The Green Isle was gathered from end to end, and the people were put in at the back door and out at the front door; but the bird did not stir, and the babe's father was not found. Now here she said she would go through the world altogether till she should find the father of the babe. Then she came to the house of the big giant and sees the bottle. 'Ai! ai!' said she, 'who gave thee this bottle?'

Said the giant, 'It was young John, son of Erin's king, that left it.'

'Well, then, the bottle is mine,' said she.

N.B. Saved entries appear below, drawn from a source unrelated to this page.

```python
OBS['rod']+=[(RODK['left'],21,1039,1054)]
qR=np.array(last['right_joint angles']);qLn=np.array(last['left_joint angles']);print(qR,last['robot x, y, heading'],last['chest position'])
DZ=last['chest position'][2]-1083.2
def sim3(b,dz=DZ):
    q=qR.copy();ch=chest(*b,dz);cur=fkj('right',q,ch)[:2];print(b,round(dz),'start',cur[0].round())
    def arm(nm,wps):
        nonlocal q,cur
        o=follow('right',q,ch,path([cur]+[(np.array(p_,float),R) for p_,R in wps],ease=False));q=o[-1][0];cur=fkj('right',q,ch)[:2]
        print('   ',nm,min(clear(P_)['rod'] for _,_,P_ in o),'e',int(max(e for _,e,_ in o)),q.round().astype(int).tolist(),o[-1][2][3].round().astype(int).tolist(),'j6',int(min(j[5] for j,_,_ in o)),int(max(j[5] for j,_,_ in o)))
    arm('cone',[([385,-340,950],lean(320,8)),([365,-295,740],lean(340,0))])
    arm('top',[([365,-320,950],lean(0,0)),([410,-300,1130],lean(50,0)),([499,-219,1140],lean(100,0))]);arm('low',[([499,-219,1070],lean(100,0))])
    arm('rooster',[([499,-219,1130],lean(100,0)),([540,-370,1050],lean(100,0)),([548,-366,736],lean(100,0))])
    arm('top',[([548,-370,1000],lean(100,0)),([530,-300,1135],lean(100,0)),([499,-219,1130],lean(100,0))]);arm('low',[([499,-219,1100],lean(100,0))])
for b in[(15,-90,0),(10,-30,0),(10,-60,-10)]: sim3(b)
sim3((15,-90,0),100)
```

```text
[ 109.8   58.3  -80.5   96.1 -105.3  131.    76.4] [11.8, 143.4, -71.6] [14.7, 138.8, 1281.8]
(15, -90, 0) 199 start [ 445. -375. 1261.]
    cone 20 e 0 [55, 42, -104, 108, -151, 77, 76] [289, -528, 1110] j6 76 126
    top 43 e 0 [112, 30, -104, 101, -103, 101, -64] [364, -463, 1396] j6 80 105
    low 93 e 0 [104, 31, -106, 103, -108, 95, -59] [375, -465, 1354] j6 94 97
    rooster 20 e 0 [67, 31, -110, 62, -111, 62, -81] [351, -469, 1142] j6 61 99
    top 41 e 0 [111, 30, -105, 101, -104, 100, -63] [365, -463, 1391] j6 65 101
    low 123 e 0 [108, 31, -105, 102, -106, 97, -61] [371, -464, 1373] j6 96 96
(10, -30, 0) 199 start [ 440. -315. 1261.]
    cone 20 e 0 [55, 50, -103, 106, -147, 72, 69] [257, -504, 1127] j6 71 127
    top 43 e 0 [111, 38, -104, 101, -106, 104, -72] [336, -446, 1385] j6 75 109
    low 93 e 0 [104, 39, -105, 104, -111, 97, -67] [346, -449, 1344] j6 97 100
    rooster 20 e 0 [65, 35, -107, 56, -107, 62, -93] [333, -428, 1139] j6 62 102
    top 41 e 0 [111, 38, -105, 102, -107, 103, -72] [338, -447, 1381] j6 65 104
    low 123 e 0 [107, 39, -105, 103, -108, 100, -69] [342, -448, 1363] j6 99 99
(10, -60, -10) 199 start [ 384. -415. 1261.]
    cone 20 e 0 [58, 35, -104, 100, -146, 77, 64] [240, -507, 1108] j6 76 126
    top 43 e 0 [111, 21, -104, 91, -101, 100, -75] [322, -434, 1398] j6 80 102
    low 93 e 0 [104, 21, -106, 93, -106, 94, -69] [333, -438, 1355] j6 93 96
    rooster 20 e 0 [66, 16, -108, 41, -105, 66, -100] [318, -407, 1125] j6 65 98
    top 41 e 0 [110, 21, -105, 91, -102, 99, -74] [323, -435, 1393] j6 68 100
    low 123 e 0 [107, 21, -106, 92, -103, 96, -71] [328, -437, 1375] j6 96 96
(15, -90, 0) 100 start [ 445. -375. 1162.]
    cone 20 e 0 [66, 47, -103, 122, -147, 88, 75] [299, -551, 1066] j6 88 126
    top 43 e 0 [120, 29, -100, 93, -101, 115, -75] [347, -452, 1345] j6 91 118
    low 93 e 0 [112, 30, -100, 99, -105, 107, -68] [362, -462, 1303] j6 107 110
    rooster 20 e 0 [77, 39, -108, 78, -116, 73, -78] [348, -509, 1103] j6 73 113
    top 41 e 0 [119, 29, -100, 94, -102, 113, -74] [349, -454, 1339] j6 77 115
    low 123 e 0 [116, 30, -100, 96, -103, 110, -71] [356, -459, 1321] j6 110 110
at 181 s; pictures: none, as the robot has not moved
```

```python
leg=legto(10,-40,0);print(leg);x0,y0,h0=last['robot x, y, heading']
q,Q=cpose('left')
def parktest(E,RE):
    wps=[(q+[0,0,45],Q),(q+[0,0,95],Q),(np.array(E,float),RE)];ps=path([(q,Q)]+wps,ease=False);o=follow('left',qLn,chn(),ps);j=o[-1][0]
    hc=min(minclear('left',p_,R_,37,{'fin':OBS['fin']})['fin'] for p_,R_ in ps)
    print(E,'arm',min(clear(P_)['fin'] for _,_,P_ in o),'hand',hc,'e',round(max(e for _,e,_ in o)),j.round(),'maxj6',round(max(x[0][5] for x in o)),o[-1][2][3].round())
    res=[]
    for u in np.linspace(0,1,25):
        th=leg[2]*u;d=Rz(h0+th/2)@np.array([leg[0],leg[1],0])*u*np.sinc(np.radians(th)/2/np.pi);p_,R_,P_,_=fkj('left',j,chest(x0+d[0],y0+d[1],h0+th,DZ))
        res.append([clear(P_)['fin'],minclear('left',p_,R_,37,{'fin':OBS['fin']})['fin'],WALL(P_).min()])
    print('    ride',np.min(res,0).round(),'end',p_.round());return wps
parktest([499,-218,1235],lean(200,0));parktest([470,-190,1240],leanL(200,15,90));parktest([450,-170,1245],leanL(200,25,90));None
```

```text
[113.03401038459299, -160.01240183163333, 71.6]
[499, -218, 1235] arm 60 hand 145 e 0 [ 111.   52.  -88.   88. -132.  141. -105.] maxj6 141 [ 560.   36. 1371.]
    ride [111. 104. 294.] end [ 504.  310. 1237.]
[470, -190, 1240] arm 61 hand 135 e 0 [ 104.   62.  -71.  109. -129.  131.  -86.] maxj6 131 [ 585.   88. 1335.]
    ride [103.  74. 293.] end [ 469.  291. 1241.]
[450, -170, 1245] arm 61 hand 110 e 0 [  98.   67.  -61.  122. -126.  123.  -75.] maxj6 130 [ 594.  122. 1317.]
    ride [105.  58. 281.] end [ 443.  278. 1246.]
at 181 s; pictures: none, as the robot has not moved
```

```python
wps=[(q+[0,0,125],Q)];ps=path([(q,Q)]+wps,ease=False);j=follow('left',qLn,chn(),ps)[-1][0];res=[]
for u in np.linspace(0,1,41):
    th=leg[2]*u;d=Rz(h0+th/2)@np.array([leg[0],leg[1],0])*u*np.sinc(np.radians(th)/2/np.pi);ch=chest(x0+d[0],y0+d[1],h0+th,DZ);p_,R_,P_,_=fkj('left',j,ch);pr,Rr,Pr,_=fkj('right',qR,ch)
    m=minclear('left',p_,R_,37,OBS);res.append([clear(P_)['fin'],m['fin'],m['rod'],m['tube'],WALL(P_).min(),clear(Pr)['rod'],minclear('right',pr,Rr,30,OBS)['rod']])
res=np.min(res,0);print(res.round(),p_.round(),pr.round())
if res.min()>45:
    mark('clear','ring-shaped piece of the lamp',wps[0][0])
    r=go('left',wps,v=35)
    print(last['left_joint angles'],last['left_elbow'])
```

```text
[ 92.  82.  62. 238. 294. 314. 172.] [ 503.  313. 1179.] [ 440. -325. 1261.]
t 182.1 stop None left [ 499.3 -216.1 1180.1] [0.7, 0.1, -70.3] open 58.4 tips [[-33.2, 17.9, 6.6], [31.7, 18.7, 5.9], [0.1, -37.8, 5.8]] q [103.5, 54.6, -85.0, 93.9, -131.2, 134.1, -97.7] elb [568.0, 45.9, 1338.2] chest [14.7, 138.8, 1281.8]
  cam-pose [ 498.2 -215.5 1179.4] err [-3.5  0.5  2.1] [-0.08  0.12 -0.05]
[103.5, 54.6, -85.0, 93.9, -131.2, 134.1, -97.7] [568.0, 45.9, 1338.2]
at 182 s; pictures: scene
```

But to make a long story short, she came to the house of each giant, and she took with her each bottle and each loaf and each cheese, till at last she came to the house of the king of Erin. Then the five-fifths of Erin were gathered, and the bridge of nobles of the people; they were put in at the back door and out at the front door, but the bird did not stir. Then she asked if there was one other or any one else at all in Erin that had not been here.

'I have a bald rough-skinned gillie in the smithy,' said the smith, 'but------'

'Rough on or off, send him here,' says she.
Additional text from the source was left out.